La polémique est née au détour d’une interview donnée le 26 avril par le Pdg de TotalEnergies, Patrick Pouyanné, à l’agence Bloomberg. Il expliquait réfléchir à une cotation principale des actions de la compagnie pétrolière à la Bourse de New York en évoquant la montée en puissance de son actionnariat institutionnel nord-américain devenu presque majoritaire et moins contraint que les investisseurs européens par les règles de l’investissement durable et socialement responsable. Il avait précisé alors que le siège social de la compagnie resterait à Paris. Les titres TotalEnergies sont déjà côtés à Londres et à New York, mais de manière secondaire.

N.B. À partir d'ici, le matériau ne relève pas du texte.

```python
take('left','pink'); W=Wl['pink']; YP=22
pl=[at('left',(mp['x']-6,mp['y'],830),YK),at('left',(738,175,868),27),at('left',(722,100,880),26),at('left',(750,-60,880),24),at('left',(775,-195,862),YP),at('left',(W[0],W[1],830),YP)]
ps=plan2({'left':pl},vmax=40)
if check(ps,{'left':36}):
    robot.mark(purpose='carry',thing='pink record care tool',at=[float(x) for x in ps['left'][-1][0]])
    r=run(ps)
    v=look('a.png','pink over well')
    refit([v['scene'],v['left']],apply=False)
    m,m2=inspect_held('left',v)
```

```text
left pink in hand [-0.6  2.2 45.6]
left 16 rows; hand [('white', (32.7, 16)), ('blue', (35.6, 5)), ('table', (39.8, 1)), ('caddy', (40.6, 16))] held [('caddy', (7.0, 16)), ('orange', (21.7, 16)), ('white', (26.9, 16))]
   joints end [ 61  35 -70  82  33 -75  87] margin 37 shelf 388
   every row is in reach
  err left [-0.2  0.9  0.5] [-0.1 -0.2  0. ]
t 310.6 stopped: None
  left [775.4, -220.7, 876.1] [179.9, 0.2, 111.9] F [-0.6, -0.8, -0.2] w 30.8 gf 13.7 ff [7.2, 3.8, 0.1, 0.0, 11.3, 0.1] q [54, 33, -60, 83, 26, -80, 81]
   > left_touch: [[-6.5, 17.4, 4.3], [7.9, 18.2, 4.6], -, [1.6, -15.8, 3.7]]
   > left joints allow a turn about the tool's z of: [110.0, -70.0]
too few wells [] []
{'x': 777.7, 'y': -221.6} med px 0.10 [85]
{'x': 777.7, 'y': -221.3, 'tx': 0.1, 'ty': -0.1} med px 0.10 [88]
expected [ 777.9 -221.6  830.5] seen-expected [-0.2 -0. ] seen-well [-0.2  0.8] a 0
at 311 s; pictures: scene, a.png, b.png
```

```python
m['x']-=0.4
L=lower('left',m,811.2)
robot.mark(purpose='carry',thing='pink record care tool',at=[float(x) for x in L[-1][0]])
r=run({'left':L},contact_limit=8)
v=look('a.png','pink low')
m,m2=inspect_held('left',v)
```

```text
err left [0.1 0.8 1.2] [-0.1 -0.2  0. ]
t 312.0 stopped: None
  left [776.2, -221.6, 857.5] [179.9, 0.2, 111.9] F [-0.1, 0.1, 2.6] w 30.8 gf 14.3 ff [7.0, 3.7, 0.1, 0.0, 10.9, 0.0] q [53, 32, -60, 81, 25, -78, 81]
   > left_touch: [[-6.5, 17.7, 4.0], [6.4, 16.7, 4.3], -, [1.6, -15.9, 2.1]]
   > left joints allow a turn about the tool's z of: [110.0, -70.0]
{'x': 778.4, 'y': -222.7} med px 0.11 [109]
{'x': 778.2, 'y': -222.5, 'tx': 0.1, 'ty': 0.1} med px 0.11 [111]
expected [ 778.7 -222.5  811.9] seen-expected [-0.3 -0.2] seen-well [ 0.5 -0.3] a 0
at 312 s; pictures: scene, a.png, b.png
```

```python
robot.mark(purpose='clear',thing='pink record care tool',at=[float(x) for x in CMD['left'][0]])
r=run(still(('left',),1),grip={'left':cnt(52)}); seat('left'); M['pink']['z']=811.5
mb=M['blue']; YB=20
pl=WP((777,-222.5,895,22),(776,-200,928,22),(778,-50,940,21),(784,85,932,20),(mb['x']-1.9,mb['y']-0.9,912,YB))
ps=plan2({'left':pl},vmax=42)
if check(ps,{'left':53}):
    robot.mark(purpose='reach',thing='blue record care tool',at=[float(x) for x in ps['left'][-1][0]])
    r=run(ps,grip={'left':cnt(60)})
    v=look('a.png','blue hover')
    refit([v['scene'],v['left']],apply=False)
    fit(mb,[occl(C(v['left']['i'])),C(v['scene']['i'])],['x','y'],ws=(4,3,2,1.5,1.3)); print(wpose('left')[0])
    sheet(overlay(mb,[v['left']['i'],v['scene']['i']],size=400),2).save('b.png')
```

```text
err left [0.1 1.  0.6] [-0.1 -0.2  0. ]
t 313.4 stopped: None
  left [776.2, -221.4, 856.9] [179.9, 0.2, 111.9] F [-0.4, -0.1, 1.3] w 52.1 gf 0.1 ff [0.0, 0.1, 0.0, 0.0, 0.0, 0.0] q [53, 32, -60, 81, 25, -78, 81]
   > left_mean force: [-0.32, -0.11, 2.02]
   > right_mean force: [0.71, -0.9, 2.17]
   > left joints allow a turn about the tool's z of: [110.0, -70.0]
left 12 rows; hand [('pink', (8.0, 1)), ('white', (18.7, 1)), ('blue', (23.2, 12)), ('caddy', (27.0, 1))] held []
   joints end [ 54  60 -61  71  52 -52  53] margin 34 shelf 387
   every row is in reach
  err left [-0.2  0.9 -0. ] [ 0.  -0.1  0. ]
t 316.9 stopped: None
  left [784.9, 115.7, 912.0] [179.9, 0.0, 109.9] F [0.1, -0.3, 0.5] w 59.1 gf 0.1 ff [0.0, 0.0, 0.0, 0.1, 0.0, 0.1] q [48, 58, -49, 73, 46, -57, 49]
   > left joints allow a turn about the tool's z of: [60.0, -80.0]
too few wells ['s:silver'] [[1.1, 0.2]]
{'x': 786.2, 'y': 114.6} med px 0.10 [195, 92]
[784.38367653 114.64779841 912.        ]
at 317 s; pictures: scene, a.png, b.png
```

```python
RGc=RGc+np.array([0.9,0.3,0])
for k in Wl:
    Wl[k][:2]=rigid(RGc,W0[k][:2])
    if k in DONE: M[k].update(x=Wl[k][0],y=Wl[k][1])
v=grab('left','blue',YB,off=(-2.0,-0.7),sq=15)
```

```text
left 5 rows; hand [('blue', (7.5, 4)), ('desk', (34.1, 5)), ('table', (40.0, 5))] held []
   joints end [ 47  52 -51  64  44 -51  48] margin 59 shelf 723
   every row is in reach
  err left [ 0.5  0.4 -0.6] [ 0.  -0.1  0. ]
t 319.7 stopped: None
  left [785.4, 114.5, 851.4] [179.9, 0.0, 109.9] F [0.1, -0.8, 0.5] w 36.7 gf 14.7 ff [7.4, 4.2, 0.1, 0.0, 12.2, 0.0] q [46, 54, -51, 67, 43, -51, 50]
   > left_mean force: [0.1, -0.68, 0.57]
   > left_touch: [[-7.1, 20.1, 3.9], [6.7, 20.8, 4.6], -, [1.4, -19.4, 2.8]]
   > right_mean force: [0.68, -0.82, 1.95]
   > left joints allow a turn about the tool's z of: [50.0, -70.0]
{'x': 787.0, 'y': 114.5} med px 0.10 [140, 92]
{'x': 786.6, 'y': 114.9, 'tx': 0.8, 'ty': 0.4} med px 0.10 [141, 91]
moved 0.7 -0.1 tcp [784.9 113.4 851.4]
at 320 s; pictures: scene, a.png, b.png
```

Sans surprise, les réactions politiques ont été vives y compris, tardivement, par le ministre français de l’Economie et des Finance, Bruno Lemaire. Et même Emmanuel Macron a encore déclaré lundi 13 mai qu’il ne serait « pas du tout » ravi si TotalEnergies déplaçait sa cotation principale de Paris à New York. Pourtant, concrètement faire de Wall Street la première place de cotation des titres TotalEnergies n’aurait presque aucun sens. Et cela pour plusieurs raisons.
Un raisonnement problématique
Le raisonnement de Patrick Pouyanné, un temps soutenu par Bruno Lemaire, selon lequel une cotation à New-York permettrait à TotalEnergies d’être mieux valorisé et donc de pouvoir attirer plus facilement des capitaux est très contestable. D’abord, parce que les investisseurs américains qui souhaitent acquérir des titres TotalEnergies n’ont aucun problème à le faire et l’ont déjà fait. TotalEnergies est déjà coté, de façon secondaire, à Wall Street et à Londres. Et comme l’expliquait Patrick Pouyanné, 47% des actionnaires institutionnels de l’entreprise et 39% de tous ses actionnaires mondiaux se trouvent aux États-Unis.
Et être coté de façon principale à Wall Street n’apporterait pas grand-chose pour la raison suivante. La capitalisation boursière de TotalEnergies de l’ordre de 170 milliards de dollars permettrait à la compagnie pétrolière de figurer dans l’indice S&P 500. Cela représente théoriquement un potentiel important de valorisation de la société parce que les fonds boursiers indiciels seraient alors contraints de détenir l’action. Mais il y a un problème : les entreprises du S&P 500 doivent être domiciliées aux États-Unis. Il est difficile d’imaginer TotalEnergies ne plus avoir son siège social en France… Ce que Patrick Pouyanné n’envisage pas à la fois pour des raisons politiques et économiques…
Faire pression sur le gouvernement
Déjà, environ 35% des 100.000 employés de l’entreprise sont en France. Ensuite, moins de 10% de son chiffre d’affaires provient d’Amérique du Nord, contre 23% de la France et 41% du reste de l’Europe. Enfin, la transformation de Total en TotalEnergies passe par le développement rapide de la production d’électricité bas carbone. Contrairement au marché pétrolier qui est mondial par nature, la production d’électricité est une activité locale. Et TotalEnergies a des projets ambitieux : produire plus de 100 térawattheures d’ici 2030 avec une augmentation de 4 à 5 fois de sa production renouvelable (19 TWh en 2023) et un doublement de sa production à partir d’actifs dits flexibles (15 TWh en 2023).
Donc, la seule logique de la déclaration de Patrick Pouyanné pourrait être de faire pression sur le gouvernement pour que la petite musique sur l’investissement durable et socialement responsable soit un peu moins forte et les assemblées générales des actionnaires de TotalEnergies moins chahutées. Cela a peu de chance d’être efficace. L’activisme climatique est bien plus important en Europe qu’aux États-Unis et cela ne dépend pas vraiment du gouvernement français, mais des groupes militants, des institutions européennes, des médias, des préoccupations de la société. Ce qui ne retire rien au problème de fond qui n’est évidemment presque jamais abordé qui est celui de la stratégie de transition énergétique et de la vitesse avec laquelle il faut se passer des combustibles fossiles.
Si la transition n’est pas menée assez rapidement, elle risque de s’enliser car cela revient à rendre l’équation économique et la rentabilité des nouvelles sources d’énergie et leur acceptation sociale encore plus problématiques. Mais si elle est menée trop rapidement et de façon désordonnée, cela revient à détruire l’ancienne économie avant d’avoir construit la nouvelle… qui ne peut pas prospérer et se développer sans les combustibles fossiles. Les carburants fossiles représentent encore plus de 80% de l’énergie primaire consommée dans le monde et représenteront vraisemblablement encore autour de 60% en 2050… si tout se passe bien.